「フランク・シナトラ」 『追撃者』:創作のためのボキャブラ講義30

本日のテーマ

題材

「これってなんなの?」
「なにが?」
「私だって、理解しようと頑張っているの。あなたを。五年も疎遠だったのに、急に戻ってきて。……戻ってきたら、見た目がまるでフランク・シナトラみたいになってるし」

(本編31分ごろ)

意味

フランク・シナトラ
 ザ・ヴォイスと通称されるアメリカの歌手、俳優。1930年代から1990年代まで活躍。


解説

作品解説

 シルベスタ・スタローンが演じるキャラクターは多岐にわたるが、男のカーナビと呼ばれるだけあり、マッチョなガイかアウトロー、というのが基本的なライン。代表的なのはやはり『ランボー』で一斉を風靡したジョン・ランボーだろう。破天荒な刑事マリオン・コブレッティを演じた『コブラ』は内容こそ薄い往年のアクション映画という感じだが、嫌いになれない妙な愛嬌がある作品だ。

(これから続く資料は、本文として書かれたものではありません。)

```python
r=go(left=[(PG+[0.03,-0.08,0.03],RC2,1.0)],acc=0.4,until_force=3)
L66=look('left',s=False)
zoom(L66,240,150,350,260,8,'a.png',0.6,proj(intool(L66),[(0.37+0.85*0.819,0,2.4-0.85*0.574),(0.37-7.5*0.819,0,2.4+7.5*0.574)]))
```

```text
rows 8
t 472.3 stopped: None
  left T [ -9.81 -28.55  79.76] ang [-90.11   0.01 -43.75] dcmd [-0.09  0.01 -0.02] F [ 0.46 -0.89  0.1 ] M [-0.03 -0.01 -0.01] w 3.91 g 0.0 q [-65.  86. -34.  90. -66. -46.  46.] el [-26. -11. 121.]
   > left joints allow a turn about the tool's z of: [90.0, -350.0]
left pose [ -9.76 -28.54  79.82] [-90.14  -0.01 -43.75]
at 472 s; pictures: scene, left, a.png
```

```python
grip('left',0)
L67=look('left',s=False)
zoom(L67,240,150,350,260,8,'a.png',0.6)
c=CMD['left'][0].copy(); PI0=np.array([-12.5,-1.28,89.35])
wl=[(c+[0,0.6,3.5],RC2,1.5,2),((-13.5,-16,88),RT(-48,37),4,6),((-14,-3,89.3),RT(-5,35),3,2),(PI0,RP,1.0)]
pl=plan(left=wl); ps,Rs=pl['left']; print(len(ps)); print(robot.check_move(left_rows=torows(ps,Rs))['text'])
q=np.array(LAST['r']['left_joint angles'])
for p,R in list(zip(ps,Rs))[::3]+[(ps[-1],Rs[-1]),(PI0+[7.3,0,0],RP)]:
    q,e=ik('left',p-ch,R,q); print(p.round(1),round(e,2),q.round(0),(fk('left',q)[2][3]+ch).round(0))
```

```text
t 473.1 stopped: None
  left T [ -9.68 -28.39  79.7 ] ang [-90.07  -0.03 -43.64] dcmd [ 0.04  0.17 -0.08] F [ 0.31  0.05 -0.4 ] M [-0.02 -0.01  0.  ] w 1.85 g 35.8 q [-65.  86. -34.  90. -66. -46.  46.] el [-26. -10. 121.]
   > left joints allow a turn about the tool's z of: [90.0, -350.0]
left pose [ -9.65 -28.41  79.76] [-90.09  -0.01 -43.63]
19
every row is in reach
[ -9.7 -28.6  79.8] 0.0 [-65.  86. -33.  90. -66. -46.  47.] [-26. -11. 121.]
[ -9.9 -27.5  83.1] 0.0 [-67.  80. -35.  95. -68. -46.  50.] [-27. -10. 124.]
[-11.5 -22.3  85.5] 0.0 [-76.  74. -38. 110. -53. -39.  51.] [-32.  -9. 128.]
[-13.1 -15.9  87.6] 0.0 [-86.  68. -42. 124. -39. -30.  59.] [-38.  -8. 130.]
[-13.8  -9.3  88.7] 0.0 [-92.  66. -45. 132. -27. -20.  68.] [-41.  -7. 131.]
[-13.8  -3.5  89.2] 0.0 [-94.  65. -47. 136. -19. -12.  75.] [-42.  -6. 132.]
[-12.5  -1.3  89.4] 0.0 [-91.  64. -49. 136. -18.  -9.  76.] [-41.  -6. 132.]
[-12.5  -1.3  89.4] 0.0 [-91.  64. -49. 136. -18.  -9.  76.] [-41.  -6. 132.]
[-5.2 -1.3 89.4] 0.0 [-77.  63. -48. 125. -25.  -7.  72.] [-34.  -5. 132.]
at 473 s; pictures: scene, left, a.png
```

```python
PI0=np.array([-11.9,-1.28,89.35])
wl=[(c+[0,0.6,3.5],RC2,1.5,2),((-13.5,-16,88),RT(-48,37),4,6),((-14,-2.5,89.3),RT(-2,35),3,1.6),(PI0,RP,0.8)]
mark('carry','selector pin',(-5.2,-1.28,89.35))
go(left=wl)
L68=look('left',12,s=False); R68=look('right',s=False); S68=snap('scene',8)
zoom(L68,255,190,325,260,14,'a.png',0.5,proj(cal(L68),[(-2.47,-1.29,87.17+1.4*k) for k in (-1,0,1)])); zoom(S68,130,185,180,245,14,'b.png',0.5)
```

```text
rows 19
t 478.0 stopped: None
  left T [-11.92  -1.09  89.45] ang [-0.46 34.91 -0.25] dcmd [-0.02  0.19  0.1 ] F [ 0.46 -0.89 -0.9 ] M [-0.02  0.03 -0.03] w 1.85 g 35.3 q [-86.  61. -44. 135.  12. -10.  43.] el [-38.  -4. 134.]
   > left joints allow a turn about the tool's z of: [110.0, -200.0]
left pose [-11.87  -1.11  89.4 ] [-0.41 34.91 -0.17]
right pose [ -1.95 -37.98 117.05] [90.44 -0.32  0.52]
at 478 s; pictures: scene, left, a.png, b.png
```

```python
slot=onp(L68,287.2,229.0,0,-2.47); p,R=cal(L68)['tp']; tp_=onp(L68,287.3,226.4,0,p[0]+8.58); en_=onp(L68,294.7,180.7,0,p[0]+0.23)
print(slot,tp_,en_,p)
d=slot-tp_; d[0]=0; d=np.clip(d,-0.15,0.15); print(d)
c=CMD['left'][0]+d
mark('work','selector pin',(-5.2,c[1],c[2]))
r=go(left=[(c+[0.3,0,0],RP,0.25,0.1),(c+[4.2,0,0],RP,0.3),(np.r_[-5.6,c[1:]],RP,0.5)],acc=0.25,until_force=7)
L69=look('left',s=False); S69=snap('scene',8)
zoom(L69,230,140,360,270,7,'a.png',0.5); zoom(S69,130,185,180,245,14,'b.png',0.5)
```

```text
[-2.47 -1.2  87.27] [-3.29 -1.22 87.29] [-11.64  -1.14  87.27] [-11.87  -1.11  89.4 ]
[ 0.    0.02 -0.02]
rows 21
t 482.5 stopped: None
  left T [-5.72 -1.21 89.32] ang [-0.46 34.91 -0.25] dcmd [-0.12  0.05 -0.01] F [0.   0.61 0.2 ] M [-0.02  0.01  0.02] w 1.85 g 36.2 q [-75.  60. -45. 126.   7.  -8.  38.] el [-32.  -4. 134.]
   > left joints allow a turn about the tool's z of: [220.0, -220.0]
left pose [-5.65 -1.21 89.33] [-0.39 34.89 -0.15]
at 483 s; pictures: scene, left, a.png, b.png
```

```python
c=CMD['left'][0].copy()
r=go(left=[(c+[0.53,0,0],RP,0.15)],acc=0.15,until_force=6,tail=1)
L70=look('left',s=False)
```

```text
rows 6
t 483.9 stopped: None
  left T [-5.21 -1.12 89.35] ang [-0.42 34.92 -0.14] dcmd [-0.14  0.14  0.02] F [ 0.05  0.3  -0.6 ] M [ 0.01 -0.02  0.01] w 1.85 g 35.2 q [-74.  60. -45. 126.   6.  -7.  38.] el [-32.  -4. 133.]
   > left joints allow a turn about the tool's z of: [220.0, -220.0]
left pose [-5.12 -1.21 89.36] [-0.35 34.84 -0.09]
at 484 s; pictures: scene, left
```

 『追撃者』でスタローンが演じたのはベガスの用心棒であるジョン・カーター。ただし舞台はベガスではなくシカゴ。彼の弟が死んだという知らせを受けて舞い戻ったアウトローのジョンは、弟の死に疑念を抱き独自に捜査を開始する。刑事顔負けのテキパキした捜査はベガスで用心棒のみならず借金取りもやっていたからだろうか。

 しかしイケているアウトローに見えるジョンも、古臭い時代の男として周囲から軽んじられる事が多い。地元シカゴの知り合いの悪党は「時代が変わった」と言い、今の仕事はインターネットでポルノ販売。上司に黙ってベガスを出た上に上司の愛人との不倫がバレて電話越しでどやされる。それでもジョンは謎を追う。

マフィアとの関わり

 さて問題の場面はジョンと、彼の弟の妻が会話をする場面。長い間疎遠になっていた悪党の兄貴が帰ってきた、しかも事故死と決まった弟の死について勝手に嗅ぎ回っているとなれば親族がいい顔をしないのは当然だろう。

 フランク・シナトラの名前が出てきたのはシナトラがアメリカの20世紀を代表する歌手のひとりであり、同時にマフィアとのつながりが常に噂される人物だったという背景があるようだ。イタリア系移民の血縁である彼はイタリア系マフィアとの関連があったらしい。その噂話が『ゴット・ファーザー』のエピソードの元にもなっているという。

 ちなみにスタローンは無名時代、『デス・レース2000』でマフィアの姿を模したレーサー、マシンガン・ジョーという役を演じている。どうやらスタローンをマフィアに仕立てるとなんかいい感じになる、と思っている人がちょくちょくいるらしい。

 もうひとつちなみに、『追撃者』というタイトルの映画にはマイケル・ダグラスが主演となるものが存在する。ダグラスが演じる富豪が砂漠で人間狩りに興じる作品らしい。スタローン主演の方を検索する時は映画製作年の「2000年」かスタローンの名前を検索ワードに一緒に入れよう。